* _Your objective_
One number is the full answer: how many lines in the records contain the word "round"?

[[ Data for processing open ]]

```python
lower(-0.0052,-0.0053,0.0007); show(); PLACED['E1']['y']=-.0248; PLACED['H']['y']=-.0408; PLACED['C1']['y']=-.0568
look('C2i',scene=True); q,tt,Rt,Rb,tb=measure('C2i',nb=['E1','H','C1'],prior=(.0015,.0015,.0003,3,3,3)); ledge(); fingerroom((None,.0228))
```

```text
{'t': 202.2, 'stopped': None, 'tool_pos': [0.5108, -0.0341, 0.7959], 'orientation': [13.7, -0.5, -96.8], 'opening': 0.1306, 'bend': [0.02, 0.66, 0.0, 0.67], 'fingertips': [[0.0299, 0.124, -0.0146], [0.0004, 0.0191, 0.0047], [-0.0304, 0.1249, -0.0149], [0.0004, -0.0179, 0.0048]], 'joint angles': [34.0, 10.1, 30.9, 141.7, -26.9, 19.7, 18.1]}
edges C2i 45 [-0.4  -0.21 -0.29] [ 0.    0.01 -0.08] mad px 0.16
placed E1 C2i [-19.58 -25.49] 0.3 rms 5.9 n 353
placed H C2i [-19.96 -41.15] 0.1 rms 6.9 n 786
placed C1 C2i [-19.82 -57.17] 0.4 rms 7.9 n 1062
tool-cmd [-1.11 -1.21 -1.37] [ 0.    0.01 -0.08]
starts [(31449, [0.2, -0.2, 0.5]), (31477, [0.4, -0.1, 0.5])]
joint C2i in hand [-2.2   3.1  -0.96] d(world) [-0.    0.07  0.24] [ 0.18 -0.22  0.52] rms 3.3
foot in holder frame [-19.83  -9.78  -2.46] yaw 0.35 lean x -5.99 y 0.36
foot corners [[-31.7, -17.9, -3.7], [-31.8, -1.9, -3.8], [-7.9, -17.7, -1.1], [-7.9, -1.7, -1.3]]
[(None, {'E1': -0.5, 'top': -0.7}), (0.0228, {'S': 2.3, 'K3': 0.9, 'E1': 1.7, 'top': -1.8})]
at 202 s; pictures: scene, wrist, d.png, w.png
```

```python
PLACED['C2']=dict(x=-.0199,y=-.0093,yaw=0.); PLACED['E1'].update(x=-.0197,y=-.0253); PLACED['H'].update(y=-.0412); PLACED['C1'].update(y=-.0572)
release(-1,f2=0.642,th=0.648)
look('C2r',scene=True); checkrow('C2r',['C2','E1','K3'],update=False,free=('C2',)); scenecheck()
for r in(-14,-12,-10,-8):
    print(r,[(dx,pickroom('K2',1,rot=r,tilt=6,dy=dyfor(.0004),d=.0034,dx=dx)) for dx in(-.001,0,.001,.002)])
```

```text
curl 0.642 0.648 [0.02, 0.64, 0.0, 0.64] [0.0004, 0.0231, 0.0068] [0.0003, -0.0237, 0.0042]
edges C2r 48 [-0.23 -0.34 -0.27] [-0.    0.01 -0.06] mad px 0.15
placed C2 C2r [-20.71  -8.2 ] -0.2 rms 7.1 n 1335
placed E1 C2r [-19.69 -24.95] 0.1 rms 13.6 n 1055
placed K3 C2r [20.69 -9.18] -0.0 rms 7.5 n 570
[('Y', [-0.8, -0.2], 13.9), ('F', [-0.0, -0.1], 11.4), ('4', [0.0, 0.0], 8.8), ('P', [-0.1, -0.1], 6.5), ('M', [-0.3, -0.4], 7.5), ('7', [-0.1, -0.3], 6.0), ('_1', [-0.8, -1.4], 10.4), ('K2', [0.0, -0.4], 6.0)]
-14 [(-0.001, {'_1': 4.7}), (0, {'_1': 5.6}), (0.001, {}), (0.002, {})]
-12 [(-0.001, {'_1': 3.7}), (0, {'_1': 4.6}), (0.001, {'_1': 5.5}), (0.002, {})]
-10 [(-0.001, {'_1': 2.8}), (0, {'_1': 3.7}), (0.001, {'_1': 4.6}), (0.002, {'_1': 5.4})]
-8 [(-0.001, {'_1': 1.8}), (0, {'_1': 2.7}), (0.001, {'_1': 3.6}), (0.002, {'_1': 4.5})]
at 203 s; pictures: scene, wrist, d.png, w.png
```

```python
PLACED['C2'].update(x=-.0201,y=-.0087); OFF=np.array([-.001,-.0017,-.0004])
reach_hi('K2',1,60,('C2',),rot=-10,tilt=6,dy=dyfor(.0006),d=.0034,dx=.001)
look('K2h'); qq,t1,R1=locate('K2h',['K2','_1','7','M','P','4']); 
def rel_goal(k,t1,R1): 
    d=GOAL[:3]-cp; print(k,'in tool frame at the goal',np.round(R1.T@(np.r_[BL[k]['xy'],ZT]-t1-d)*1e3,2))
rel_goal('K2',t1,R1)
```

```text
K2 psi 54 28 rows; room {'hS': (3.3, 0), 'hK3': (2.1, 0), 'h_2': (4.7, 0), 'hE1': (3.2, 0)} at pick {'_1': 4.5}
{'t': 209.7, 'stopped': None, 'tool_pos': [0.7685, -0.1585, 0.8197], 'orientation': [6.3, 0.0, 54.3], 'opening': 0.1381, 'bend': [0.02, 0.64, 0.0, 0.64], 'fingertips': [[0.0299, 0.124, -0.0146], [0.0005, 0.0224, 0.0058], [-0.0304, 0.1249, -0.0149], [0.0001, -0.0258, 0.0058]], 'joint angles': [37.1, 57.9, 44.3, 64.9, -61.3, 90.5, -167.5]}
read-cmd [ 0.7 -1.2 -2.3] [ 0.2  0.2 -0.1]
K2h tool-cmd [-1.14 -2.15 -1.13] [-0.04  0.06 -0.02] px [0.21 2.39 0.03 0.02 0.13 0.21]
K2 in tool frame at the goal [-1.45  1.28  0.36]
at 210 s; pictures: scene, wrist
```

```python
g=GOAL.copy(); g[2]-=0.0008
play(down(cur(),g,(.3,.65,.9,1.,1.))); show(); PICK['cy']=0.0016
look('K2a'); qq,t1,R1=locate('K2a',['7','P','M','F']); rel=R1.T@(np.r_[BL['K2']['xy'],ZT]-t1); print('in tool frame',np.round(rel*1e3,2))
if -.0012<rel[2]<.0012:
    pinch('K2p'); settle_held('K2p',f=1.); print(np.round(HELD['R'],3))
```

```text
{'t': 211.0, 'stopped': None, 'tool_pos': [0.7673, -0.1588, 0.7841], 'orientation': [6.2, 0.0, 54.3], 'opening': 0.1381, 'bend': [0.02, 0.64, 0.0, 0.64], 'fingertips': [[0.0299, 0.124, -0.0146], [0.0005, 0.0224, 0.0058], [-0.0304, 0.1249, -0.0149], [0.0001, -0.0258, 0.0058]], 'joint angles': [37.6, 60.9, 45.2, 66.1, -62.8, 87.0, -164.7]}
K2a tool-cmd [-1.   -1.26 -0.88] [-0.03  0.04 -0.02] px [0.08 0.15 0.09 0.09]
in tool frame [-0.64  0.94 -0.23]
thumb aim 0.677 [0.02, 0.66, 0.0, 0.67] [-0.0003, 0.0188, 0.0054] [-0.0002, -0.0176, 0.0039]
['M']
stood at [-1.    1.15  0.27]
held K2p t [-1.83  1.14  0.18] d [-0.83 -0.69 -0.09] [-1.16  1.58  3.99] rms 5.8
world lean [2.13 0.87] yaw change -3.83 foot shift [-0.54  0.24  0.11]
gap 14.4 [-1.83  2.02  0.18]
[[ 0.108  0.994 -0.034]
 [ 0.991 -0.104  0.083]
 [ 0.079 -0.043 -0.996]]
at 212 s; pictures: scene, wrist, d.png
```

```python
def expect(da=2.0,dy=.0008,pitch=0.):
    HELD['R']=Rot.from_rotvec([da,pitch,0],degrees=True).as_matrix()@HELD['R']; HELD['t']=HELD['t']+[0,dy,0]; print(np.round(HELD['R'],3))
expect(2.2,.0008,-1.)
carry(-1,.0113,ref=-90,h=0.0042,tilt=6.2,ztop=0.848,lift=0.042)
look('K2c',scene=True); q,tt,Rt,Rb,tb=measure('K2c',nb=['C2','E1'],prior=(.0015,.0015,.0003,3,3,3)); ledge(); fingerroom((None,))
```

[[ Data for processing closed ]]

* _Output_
4